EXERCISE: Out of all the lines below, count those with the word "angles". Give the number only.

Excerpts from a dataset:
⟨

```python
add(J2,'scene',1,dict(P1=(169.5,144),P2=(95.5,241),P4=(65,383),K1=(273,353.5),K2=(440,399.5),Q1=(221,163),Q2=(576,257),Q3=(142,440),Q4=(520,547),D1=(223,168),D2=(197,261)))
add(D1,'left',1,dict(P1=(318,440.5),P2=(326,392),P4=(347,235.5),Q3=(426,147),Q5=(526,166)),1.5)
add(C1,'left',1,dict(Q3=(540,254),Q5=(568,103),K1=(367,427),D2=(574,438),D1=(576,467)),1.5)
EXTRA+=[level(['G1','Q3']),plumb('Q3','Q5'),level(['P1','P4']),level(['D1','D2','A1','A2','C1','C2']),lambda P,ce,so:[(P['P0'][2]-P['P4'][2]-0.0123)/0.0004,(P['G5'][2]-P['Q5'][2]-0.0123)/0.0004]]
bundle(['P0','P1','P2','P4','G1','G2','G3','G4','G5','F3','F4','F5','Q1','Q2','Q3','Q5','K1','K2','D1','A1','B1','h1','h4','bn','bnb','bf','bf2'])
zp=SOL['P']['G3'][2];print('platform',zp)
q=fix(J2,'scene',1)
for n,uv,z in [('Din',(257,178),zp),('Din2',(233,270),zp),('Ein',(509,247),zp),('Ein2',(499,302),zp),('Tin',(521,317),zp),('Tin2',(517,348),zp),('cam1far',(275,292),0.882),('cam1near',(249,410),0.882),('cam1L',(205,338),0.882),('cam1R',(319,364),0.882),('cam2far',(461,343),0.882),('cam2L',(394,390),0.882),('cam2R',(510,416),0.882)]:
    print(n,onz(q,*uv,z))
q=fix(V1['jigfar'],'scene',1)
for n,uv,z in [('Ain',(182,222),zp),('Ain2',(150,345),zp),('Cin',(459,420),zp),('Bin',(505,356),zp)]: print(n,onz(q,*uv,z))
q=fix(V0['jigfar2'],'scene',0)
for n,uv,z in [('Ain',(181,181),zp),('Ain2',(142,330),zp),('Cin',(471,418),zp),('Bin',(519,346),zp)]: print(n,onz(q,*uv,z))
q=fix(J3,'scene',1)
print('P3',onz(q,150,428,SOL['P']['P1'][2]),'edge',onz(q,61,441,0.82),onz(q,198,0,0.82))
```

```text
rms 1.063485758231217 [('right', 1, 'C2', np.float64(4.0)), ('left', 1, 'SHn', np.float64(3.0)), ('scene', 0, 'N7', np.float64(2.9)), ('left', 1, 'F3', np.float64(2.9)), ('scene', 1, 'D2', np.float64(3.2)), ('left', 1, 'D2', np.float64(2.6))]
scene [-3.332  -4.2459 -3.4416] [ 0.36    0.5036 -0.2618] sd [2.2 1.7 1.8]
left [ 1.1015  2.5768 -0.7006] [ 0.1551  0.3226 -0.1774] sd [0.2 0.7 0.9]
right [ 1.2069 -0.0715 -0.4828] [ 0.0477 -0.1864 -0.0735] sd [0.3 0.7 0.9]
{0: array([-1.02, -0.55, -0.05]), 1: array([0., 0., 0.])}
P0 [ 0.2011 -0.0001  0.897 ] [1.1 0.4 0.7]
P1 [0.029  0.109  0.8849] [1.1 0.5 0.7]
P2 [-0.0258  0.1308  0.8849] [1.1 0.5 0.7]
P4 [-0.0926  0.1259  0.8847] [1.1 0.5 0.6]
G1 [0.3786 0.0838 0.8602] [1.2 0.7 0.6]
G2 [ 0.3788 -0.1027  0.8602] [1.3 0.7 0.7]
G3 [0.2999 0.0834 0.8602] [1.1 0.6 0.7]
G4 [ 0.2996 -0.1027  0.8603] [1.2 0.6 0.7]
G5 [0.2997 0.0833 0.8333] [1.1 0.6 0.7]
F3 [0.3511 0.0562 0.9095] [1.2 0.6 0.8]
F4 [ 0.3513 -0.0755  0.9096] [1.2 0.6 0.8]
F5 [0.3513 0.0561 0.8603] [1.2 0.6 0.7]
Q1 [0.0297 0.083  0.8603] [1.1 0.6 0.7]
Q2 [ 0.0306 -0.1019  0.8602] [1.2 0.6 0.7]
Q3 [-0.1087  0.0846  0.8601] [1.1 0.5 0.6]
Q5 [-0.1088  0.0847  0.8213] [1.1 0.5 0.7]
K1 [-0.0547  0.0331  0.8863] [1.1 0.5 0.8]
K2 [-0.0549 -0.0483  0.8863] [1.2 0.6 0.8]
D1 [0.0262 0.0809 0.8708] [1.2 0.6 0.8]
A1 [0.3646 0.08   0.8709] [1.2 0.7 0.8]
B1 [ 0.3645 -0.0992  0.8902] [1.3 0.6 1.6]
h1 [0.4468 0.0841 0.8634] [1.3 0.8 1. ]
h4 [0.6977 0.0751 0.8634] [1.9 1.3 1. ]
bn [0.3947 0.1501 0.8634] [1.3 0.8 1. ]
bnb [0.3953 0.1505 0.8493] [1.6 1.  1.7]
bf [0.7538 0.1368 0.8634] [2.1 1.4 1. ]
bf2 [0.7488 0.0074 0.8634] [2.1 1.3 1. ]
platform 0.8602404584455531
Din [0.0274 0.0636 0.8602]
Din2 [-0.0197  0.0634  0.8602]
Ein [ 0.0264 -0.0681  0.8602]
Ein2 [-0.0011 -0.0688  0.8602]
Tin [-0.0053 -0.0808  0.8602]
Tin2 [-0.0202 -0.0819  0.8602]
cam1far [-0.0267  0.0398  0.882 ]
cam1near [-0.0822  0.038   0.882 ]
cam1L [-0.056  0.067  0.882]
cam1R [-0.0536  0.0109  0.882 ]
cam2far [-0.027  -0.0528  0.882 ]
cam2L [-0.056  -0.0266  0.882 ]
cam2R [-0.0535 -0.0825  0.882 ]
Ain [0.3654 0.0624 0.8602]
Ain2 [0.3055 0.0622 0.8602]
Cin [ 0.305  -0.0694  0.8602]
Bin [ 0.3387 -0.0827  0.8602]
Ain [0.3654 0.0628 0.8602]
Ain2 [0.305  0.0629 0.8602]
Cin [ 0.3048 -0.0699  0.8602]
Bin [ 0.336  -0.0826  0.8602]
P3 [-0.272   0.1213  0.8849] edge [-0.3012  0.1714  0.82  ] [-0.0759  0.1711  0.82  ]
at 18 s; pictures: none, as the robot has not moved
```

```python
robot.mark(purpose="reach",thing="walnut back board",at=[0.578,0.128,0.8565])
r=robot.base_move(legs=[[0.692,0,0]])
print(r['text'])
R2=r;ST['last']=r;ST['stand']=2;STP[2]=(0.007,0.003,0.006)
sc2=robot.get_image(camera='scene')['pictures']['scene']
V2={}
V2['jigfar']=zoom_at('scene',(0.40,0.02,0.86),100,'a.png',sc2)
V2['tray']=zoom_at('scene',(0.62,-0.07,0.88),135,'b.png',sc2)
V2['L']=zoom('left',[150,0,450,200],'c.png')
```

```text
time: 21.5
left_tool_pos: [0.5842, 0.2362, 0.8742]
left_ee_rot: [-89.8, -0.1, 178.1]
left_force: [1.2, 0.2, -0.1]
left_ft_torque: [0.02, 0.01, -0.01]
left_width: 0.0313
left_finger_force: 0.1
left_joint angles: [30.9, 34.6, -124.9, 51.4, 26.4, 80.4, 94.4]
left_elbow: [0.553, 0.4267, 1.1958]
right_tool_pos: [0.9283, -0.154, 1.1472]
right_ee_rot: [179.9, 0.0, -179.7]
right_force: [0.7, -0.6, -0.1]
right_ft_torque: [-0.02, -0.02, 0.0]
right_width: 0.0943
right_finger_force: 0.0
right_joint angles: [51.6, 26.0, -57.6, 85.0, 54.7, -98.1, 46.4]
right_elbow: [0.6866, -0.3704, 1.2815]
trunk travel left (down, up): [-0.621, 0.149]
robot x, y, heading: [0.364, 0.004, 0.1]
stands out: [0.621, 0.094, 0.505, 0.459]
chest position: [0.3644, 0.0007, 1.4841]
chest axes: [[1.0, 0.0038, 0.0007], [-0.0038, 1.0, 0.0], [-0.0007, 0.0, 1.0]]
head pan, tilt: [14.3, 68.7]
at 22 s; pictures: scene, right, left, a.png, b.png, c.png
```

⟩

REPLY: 2